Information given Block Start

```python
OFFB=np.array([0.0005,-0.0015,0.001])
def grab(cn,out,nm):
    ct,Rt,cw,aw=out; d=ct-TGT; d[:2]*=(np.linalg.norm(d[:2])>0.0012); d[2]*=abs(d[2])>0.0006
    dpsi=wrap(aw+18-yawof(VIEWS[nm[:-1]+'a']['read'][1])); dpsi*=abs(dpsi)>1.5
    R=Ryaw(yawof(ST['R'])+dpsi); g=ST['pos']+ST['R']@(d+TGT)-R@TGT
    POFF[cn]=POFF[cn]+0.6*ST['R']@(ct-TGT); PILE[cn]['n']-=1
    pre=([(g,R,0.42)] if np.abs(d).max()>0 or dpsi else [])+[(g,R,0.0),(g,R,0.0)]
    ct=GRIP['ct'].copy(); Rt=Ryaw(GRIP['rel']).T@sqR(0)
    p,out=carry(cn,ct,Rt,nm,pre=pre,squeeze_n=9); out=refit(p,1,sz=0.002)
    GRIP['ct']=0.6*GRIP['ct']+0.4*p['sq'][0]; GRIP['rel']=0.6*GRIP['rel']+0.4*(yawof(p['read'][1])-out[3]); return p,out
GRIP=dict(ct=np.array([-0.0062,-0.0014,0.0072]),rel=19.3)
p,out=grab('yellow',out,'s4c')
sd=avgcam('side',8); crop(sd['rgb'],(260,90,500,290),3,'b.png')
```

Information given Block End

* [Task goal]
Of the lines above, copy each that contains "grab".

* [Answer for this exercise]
def grab(cn,out,nm):
p,out=grab('yellow',out,'s4c')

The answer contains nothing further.